HPLC ANA 45
Série 1100 avec passeur automatique 1200 Détecteurs DAD
Pour les étudiants
Différents modules de la chaine HPLC Ana 45
Utilisation de l’HPLC Ana 45 pour les étudiants
Eléments de l’HPLC et le logiciel
Appareil
Vous allez travailler avec une HPLC avec :
Four à effet peltier pour thermostater la colonne
Passeur automatique (entouré en bleu)
Pompe quaternaire (entouré en orange) La voie B ne fonctionne pas !
Dégazeur
Détecteur DAD (entouré en rouge)
Logiciel OpenLab Chemstation
Dans le plan du système chaque composant est représenté par un icône. L’état en cours est affiché avec le codage de couleurs décrit ci-dessous :
Couleur Etat
Gris Jaune
Vert Bleu Rose Rouge
Inactif ou éteint Non prêt
Prêt Exécution En attente injection
Erreur
Acquisition en temps réel
Pour visualiser en temps réel les informations de l’appareil, cliquer sur « change » à partir de
« Online Plot » et choisir les informations que vous voulez voir en temps réel (ligne de base, pression dans le système, pourcentages d’éluants,
…).
(Entouré en vert)
Analyse
Chargement d’une méthode existante
Cliquer sur l’icône « Method and Run Control » situé en bas à gauche et entouré en rouge.
Vérifier que la méthode sélectionnée est « ………… » à partir du menu déroulant indiqué par la flèche noire : le nom de la méthode choisie apparait sur l’écran comme indiqué par le cadre vert.
Vérifier que les différents paramètres au niveau des 3 modules soient bien appliqués.
IMPORTANT : avant de lancer une nouvelle analyse, vérifiez que le système soit stable. Pour cela, vérifier que la pressions dans le système soit constante à partir du « Online Plot ».
création d’une séquence
Cliquer sur « Sequence » puis sur « Sequence parameters ».
Choisir un sous répertoire pour enregistrer vos résultats en cliquant dans la case « Subdirectory » entourée en rouge.
Préciser « Counter » 1 pour la 1ere injection, les suivantes s’incrémenteront automatiquement ou cliquer sur « Auto » pour garder le « Sample name » puis cliquer sur OK.
1 2
3
Cliquer ensuite sur « Sequence » puis sur « Sequence table ».
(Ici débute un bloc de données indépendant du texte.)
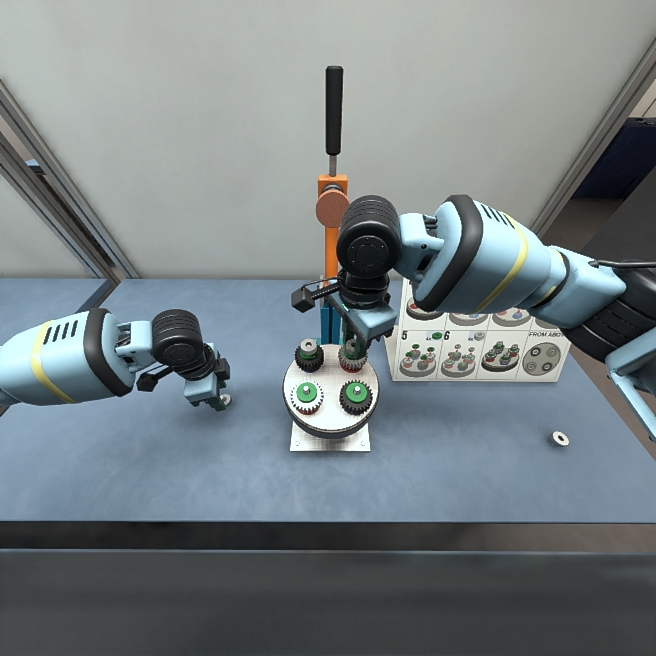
Insérer le nombre de lignes correspondants aux échantillons en cliquant sur « Insert » entouré en noir.
Pour supprimer une ligne, cliquer sur celle-ci : la ligne apparait en noir ; cliquer ensuite sur « Cut » entouré en vert.
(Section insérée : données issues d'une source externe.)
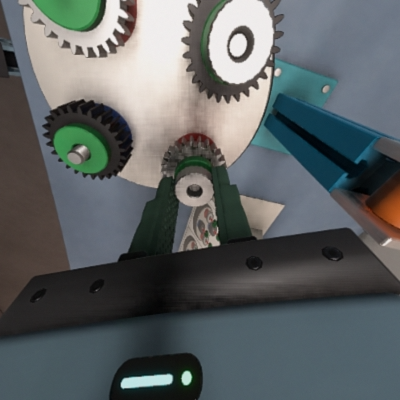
Indiquer le nombre d’échantillons, leurs noms, leurs posi tions (Vial X) et la méthode chromatographique utilisée grâce au menu déroulant.
Cliquer sur OK et enregistrer la séquence à partir de « Sequence » puis « Save Sequence Template As ».
Injection et lancement d’une séquence
Pour démarrer la séquence et les différentes analyses, cliquer sur « Run Control » puis sur « Run sequence ».
Le passeur d’échantillons se met en marche et l’acquisition démarre. Vous pouvez visualiser en temps réel les différentes injections à partir du « Online Plot ».
Retraitement des chromatogrammes
Pour faire le retraitement des analyses à la fin du Run, cliquer sur l’icône « Data Analysis » entouré en rouge.
Si toute la séquence n’est pas passée et que vous voulez commencer le retraitement de vos
chromatogrammes, ouvrez le logiciel « Open Lab DAD offline ».
Les résultats sont enregistrés dans le répertoire crées lors des analyses et sont inscrits dans les sous répertoires situés à gauche de l’écran comme indiqué par la flèche noire.
Cliquer sur le nom du sous répertoire souhaité : les différents chromatogrammes enregistrés apparaissent dans le menu. Sélectionner le chromatogramme à interpréter en effectuant un double clic dessus.
Modifier l’intégration automatique en intégrant manuellement
Il est également possible d’intégrer certains pics manuellement.
Cliquer sur l’icône entouré en bleu et designer une ligne de base sous votre pic d’intérêt.
Impression du rapport
Imprimer le rapport en allant dans « File/Print/Specify report print ».
Vérifier que le « Report style » choisi est « Performance », choisir en sortie Printer et cliquer sur OK.
Le nombre de plateaux théoriques, la résolution et l’asymétrie sont stipulés dans le rapport.